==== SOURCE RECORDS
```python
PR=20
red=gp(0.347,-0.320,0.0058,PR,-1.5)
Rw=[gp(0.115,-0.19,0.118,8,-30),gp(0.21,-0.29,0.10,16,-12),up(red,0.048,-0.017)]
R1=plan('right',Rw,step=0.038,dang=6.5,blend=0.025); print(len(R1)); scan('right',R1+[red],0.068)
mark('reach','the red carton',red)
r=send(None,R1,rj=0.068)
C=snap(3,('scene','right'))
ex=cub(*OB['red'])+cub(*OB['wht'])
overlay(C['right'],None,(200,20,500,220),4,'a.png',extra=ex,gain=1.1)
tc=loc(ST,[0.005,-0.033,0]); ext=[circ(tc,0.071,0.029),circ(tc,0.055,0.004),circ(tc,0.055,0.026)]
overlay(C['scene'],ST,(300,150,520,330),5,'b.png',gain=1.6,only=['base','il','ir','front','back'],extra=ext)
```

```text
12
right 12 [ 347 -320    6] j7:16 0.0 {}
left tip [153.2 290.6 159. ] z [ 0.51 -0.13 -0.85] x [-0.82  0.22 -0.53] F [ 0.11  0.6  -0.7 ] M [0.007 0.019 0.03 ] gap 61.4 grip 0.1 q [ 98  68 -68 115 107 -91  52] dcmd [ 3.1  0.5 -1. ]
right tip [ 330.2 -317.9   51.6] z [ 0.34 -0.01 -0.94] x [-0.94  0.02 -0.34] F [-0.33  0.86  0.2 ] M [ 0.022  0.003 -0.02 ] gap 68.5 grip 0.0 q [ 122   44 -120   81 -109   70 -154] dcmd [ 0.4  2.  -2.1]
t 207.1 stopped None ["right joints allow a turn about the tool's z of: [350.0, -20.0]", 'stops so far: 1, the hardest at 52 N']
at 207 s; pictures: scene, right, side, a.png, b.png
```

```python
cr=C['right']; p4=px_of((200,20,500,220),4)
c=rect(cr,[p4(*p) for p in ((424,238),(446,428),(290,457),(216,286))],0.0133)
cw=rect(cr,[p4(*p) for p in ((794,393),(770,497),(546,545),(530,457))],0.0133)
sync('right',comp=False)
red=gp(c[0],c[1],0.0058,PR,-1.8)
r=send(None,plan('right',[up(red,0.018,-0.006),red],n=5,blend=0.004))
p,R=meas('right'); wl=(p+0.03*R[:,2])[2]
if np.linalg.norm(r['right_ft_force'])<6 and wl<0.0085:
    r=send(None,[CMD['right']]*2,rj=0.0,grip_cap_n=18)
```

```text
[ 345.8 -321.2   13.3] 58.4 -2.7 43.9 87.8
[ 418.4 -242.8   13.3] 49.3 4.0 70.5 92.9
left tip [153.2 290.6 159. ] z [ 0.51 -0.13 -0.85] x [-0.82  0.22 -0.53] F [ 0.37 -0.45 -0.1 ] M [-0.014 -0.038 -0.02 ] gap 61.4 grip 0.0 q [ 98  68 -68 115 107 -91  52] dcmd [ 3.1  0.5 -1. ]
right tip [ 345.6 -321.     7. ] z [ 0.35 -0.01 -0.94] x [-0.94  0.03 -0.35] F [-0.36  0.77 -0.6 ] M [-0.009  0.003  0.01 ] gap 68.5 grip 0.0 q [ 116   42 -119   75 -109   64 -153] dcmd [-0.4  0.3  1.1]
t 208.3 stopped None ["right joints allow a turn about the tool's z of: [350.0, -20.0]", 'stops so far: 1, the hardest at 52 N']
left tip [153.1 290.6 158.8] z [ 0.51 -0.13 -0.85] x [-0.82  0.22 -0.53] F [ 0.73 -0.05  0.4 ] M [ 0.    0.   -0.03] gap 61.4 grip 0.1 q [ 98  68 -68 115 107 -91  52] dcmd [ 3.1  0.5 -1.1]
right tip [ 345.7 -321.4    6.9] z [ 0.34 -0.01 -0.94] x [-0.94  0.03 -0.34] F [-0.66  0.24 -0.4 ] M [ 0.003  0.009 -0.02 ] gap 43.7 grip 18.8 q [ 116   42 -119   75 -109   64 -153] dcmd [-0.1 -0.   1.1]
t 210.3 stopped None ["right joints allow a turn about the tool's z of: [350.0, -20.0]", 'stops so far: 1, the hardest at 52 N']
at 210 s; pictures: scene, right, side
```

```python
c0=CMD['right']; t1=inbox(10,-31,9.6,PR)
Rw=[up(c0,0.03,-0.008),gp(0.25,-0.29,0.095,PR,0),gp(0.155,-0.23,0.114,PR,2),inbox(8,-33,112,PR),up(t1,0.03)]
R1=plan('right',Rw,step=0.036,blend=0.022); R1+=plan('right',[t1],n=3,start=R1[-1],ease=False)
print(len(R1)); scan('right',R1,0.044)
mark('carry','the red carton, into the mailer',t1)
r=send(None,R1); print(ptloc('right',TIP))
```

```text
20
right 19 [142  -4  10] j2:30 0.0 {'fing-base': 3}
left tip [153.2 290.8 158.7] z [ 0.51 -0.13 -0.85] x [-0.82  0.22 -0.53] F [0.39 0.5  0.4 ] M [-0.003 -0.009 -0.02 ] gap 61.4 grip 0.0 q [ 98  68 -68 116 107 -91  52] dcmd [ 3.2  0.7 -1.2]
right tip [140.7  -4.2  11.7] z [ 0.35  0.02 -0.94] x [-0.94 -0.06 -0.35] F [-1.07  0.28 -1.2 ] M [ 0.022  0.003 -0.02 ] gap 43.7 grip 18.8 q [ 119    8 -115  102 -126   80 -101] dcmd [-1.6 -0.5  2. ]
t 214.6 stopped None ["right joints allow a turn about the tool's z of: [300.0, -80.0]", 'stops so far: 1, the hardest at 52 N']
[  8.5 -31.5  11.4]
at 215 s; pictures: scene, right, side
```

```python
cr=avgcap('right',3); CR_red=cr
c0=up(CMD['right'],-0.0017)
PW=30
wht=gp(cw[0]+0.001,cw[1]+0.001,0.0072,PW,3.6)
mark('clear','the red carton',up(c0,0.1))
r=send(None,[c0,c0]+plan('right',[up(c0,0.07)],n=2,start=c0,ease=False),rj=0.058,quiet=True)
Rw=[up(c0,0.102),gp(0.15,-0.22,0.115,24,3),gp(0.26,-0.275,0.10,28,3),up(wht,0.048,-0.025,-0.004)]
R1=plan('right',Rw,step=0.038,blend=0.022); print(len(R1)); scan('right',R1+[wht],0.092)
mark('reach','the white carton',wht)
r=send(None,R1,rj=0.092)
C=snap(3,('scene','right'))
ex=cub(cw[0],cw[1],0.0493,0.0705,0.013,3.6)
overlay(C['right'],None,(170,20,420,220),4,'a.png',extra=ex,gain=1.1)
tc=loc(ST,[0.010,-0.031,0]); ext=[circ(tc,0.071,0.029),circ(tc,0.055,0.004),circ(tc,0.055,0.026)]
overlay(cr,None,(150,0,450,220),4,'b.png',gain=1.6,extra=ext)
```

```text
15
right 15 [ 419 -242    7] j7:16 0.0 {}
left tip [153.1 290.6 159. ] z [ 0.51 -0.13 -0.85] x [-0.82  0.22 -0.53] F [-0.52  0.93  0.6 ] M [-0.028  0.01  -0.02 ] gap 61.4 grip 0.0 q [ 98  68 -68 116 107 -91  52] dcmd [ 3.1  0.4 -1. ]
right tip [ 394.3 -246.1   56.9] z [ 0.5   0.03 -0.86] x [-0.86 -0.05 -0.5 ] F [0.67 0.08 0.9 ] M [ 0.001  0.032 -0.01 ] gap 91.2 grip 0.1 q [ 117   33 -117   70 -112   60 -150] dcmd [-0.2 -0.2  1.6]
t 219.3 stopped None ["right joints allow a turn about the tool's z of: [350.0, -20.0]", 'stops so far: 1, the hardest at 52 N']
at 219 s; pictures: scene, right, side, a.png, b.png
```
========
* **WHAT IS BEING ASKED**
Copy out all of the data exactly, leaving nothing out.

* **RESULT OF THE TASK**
```python
PR=20
red=gp(0.347,-0.320,0.0058,PR,-1.5)
Rw=[gp(0.115,-0.19,0.118,8,-30),gp(0.21,-0.29,0.10,16,-12),up(red,0.048,-0.017)]
R1=plan('right',Rw,step=0.038,dang=6.5,blend=0.025); print(len(R1)); scan('right',R1+[red],0.068)
mark('reach','the red carton',red)
r=send(None,R1,rj=0.068)
C=snap(3,('scene','right'))
ex=cub(*OB['red'])+cub(*OB['wht'])
overlay(C['right'],None,(200,20,500,220),4,'a.png',extra=ex,gain=1.1)
tc=loc(ST,[0.005,-0.033,0]); ext=[circ(tc,0.071,0.029),circ(tc,0.055,0.004),circ(tc,0.055,0.026)]
overlay(C['scene'],ST,(300,150,520,330),5,'b.png',gain=1.6,only=['base','il','ir','front','back'],extra=ext)
```

```text
12
right 12 [ 347 -320    6] j7:16 0.0 {}
left tip [153.2 290.6 159. ] z [ 0.51 -0.13 -0.85] x [-0.82  0.22 -0.53] F [ 0.11  0.6  -0.7 ] M [0.007 0.019 0.03 ] gap 61.4 grip 0.1 q [ 98  68 -68 115 107 -91  52] dcmd [ 3.1  0.5 -1. ]
right tip [ 330.2 -317.9   51.6] z [ 0.34 -0.01 -0.94] x [-0.94  0.02 -0.34] F [-0.33  0.86  0.2 ] M [ 0.022  0.003 -0.02 ] gap 68.5 grip 0.0 q [ 122   44 -120   81 -109   70 -154] dcmd [ 0.4  2.  -2.1]
t 207.1 stopped None ["right joints allow a turn about the tool's z of: [350.0, -20.0]", 'stops so far: 1, the hardest at 52 N']
at 207 s; pictures: scene, right, side, a.png, b.png
```

```python
cr=C['right']; p4=px_of((200,20,500,220),4)
c=rect(cr,[p4(*p) for p in ((424,238),(446,428),(290,457),(216,286))],0.0133)
cw=rect(cr,[p4(*p) for p in ((794,393),(770,497),(546,545),(530,457))],0.0133)
sync('right',comp=False)
red=gp(c[0],c[1],0.0058,PR,-1.8)
r=send(None,plan('right',[up(red,0.018,-0.006),red],n=5,blend=0.004))
p,R=meas('right'); wl=(p+0.03*R[:,2])[2]
if np.linalg.norm(r['right_ft_force'])<6 and wl<0.0085:
    r=send(None,[CMD['right']]*2,rj=0.0,grip_cap_n=18)
```

```text
[ 345.8 -321.2   13.3] 58.4 -2.7 43.9 87.8
[ 418.4 -242.8   13.3] 49.3 4.0 70.5 92.9
left tip [153.2 290.6 159. ] z [ 0.51 -0.13 -0.85] x [-0.82  0.22 -0.53] F [ 0.37 -0.45 -0.1 ] M [-0.014 -0.038 -0.02 ] gap 61.4 grip 0.0 q [ 98  68 -68 115 107 -91  52] dcmd [ 3.1  0.5 -1. ]
right tip [ 345.6 -321.     7. ] z [ 0.35 -0.01 -0.94] x [-0.94  0.03 -0.35] F [-0.36  0.77 -0.6 ] M [-0.009  0.003  0.01 ] gap 68.5 grip 0.0 q [ 116   42 -119   75 -109   64 -153] dcmd [-0.4  0.3  1.1]
t 208.3 stopped None ["right joints allow a turn about the tool's z of: [350.0, -20.0]", 'stops so far: 1, the hardest at 52 N']
left tip [153.1 290.6 158.8] z [ 0.51 -0.13 -0.85] x [-0.82  0.22 -0.53] F [ 0.73 -0.05  0.4 ] M [ 0.    0.   -0.03] gap 61.4 grip 0.1 q [ 98  68 -68 115 107 -91  52] dcmd [ 3.1  0.5 -1.1]
right tip [ 345.7 -321.4    6.9] z [ 0.34 -0.01 -0.94] x [-0.94  0.03 -0.34] F [-0.66  0.24 -0.4 ] M [ 0.003  0.009 -0.02 ] gap 43.7 grip 18.8 q [ 116   42 -119   75 -109   64 -153] dcmd [-0.1 -0.   1.1]
t 210.3 stopped None ["right joints allow a turn about the tool's z of: [350.0, -20.0]", 'stops so far: 1, the hardest at 52 N']
at 210 s; pictures: scene, right, side
```

```python
c0=CMD['right']; t1=inbox(10,-31,9.6,PR)
Rw=[up(c0,0.03,-0.008),gp(0.25,-0.29,0.095,PR,0),gp(0.155,-0.23,0.114,PR,2),inbox(8,-33,112,PR),up(t1,0.03)]
R1=plan('right',Rw,step=0.036,blend=0.022); R1+=plan('right',[t1],n=3,start=R1[-1],ease=False)
print(len(R1)); scan('right',R1,0.044)
mark('carry','the red carton, into the mailer',t1)
r=send(None,R1); print(ptloc('right',TIP))
```

```text
20
right 19 [142  -4  10] j2:30 0.0 {'fing-base': 3}
left tip [153.2 290.8 158.7] z [ 0.51 -0.13 -0.85] x [-0.82  0.22 -0.53] F [0.39 0.5  0.4 ] M [-0.003 -0.009 -0.02 ] gap 61.4 grip 0.0 q [ 98  68 -68 116 107 -91  52] dcmd [ 3.2  0.7 -1.2]
right tip [140.7  -4.2  11.7] z [ 0.35  0.02 -0.94] x [-0.94 -0.06 -0.35] F [-1.07  0.28 -1.2 ] M [ 0.022  0.003 -0.02 ] gap 43.7 grip 18.8 q [ 119    8 -115  102 -126   80 -101] dcmd [-1.6 -0.5  2. ]
t 214.6 stopped None ["right joints allow a turn about the tool's z of: [300.0, -80.0]", 'stops so far: 1, the hardest at 52 N']
[  8.5 -31.5  11.4]
at 215 s; pictures: scene, right, side
```

```python
cr=avgcap('right',3); CR_red=cr
c0=up(CMD['right'],-0.0017)
PW=30
wht=gp(cw[0]+0.001,cw[1]+0.001,0.0072,PW,3.6)
mark('clear','the red carton',up(c0,0.1))
r=send(None,[c0,c0]+plan('right',[up(c0,0.07)],n=2,start=c0,ease=False),rj=0.058,quiet=True)
Rw=[up(c0,0.102),gp(0.15,-0.22,0.115,24,3),gp(0.26,-0.275,0.10,28,3),up(wht,0.048,-0.025,-0.004)]
R1=plan('right',Rw,step=0.038,blend=0.022); print(len(R1)); scan('right',R1+[wht],0.092)
mark('reach','the white carton',wht)
r=send(None,R1,rj=0.092)
C=snap(3,('scene','right'))
ex=cub(cw[0],cw[1],0.0493,0.0705,0.013,3.6)
overlay(C['right'],None,(170,20,420,220),4,'a.png',extra=ex,gain=1.1)
tc=loc(ST,[0.010,-0.031,0]); ext=[circ(tc,0.071,0.029),circ(tc,0.055,0.004),circ(tc,0.055,0.026)]
overlay(cr,None,(150,0,450,220),4,'b.png',gain=1.6,extra=ext)
```

```text
15
right 15 [ 419 -242    7] j7:16 0.0 {}
left tip [153.1 290.6 159. ] z [ 0.51 -0.13 -0.85] x [-0.82  0.22 -0.53] F [-0.52  0.93  0.6 ] M [-0.028  0.01  -0.02 ] gap 61.4 grip 0.0 q [ 98  68 -68 116 107 -91  52] dcmd [ 3.1  0.4 -1. ]
right tip [ 394.3 -246.1   56.9] z [ 0.5   0.03 -0.86] x [-0.86 -0.05 -0.5 ] F [0.67 0.08 0.9 ] M [ 0.001  0.032 -0.01 ] gap 91.2 grip 0.1 q [ 117   33 -117   70 -112   60 -150] dcmd [-0.2 -0.2  1.6]
t 219.3 stopped None ["right joints allow a turn about the tool's z of: [350.0, -20.0]", 'stops so far: 1, the hardest at 52 N']
at 219 s; pictures: scene, right, side, a.png, b.png
```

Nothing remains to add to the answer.